A number of environmental factors have been implicated in neurodegenerative disorders, including metallotoxins such as aluminum (Al). In the present study, the toxicity of Al-quinate (AlQ), a well-characterized Al complex, was investigated in primary rat hippocampal cultures in comparison to inorganic Al (Al-S). AlQ was significantly less toxic than Al-S during both short- (3h) and long-term (24h) incubations. The neuroprotective properties of quinic acid (which constitutes the quinate moiety of AlQ) against short-term incubations with Al-S were subsequently assessed, and the organic compound was found to provide full protection, comparable to synthetic metal chelating agents desferrioxamine and clioquinol.
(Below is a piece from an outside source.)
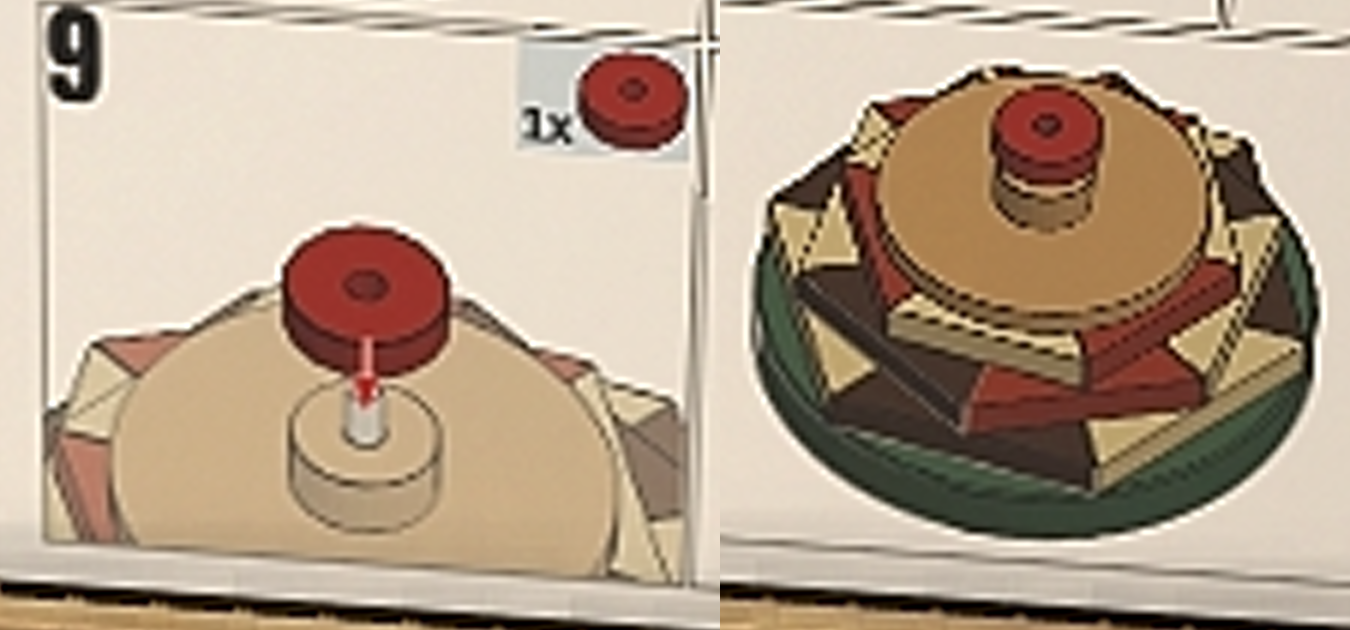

Finally, potential synergistic actions between Al (AlQ and Al-S) and beta-amyloid (Abeta) were investigated. Neither Al form appeared to enhance Abeta toxicity, in fact, AlQ significantly reduced Abeta toxicity. Collectively, this study highlights further the impact of structural features and physiological ligands of metal complexes on toxicity profiles, and reveals promising properties of quinic acid as a metal chelator. Despite previous reports suggesting synergistic toxicity between Al and Abeta, we could not identify such a mechanism in our investigation.